Tengo cierta influencia política en el distrito y Sullivan
es un excelente amigo de los pobres hombres, o se
muestra un pobre hombre, como lo es, ante los que
tienen determinado peso.
“Hoy lo he encontrado en el Bowery y, ¿sabes lo que
me dijo?”
—No.
—Pues se me acercó y pidió: “Me has ayudado mucho
en esta barriada y estoy muy orgulloso de ti. Vamos
a tomar unas copas”.
“De acuerdo con ello, tomé un whisky y él fumó un
tabaco. Luego le anuncié que iba a casarme dentro
de dos semanas.
“—Andy —respondió—, envíame una invitación para
que me acuerde. No quiero dejar de ir a tu boda.
“Eso me dijo el Gran Mike y nunca falla en el cumplimiento
de lo que ofrece.
“Tú no comprendes ciertas cosas, Maggie, pero yo
sí. Y es que quisiera que Mike vaya a nuestra boda.
Ese día será el mejor de mi vida. Cuando Mike Sullivan
concurre a una boda, el casado lo está para
toda la vida. Y por eso puedo parecerte disgustado
esta noche.”
Maggie dijo con naturalidad:
—Si tanto te interesa, ¿por qué no lo invitas?
Andy repuso con tristeza:
—Hay una razón que me lo impide, y no me preguntes
cuál es, porque no te la puedo decir.
—Ni me importa —repuso Maggie—. Se trata de cosas
de política y de eso no entiendo nada.
—Oye, Maggie —preguntó Andy—, ¿me quieres tanto
como al conde Mazzini?
Esperó largo rato, pero Maggie no respondió. Y, de
pronto, la joven se apoyó en el hombro de su novio y
comenzó a llorar estremecida. Apretaba estrechamente
el brazo de Andy y llenaba de lágrimas su crepé de
China.
Andy, olvidando su propio disgusto, dijo:
—¡Vamos, vamos! ¿Qué te pasa, mujer?
Maggie sollozó:
—Andy, te he mentido y no vas a casarte conmigo
ni a amarme más. Pero debo decirte la verdad. No ha
existido un conde en mi vida y ni siquiera he tenido
novio. No obstante, como todas las demás muchachas
los tenían y salían con ellos, me pareció bien
decir que a mí me había sucedido lo mismo. Yo sabía,
como tú, que me sentaba bien el negro. Así que fui a
un taller de fotografía y compré esa foto, mandé hacer
una miniatura para mi dije y te conté la historia
del conde y de que había muerto. Todo era para poder
vestir de negro. Mas, nadie puede querer a una mentirosa,
y eso te pasará a ti; me moriré de vergüenza.

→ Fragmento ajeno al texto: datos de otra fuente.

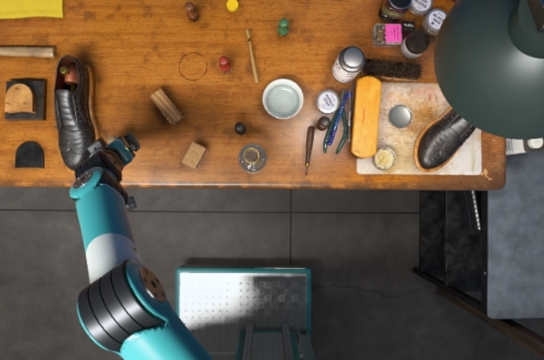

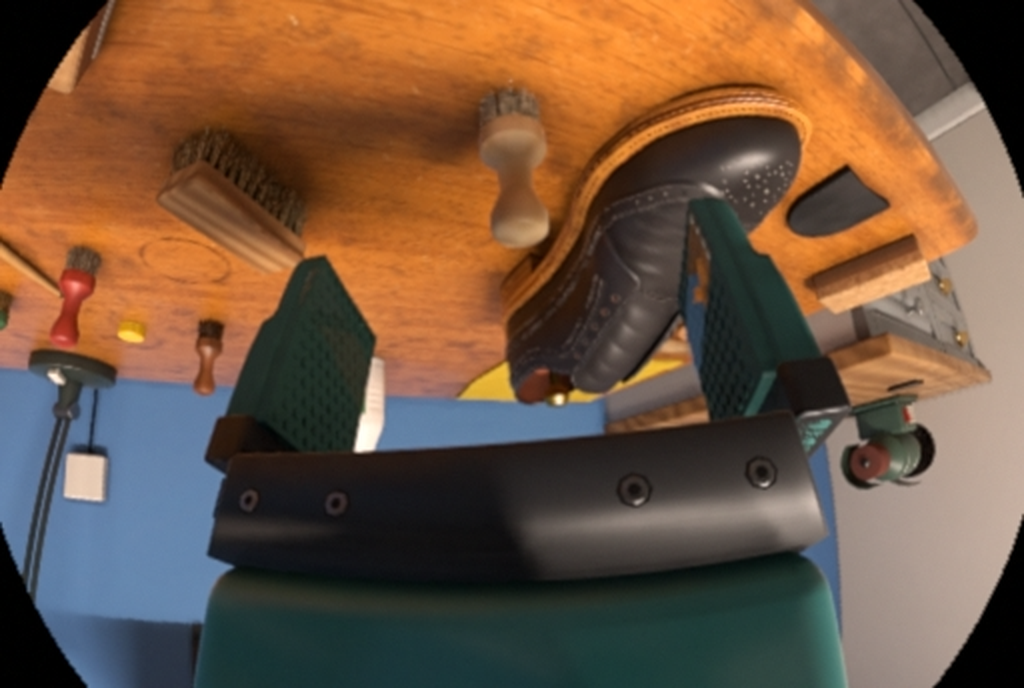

No quería más que a mi Andy, y ahora…
Pero, en vez de ser rechazada, Maggie sintió que el
brazo de Andy la apretaba fuertemente. Lo miró y vio
su faz tranquila y sonriente.
—¿Me perdonas, Andy?
—No faltaba más —dijo Donovan—. Ya está todo
aclarado. Que siga el conde en el cementerio. Todo lo
has arreglado ahora, Maggie. Esperaba que lo hicieses
antes del día de la boda. Eres muy buena chica.
Maggie dijo con tímida sonrisa, ya segura del perdón:
—¿Creíste alguna vez esa historia del conde?
—Del todo, no —dijo él—, porque la fotografía que
llevas en el dije es la de Mike Sullivan.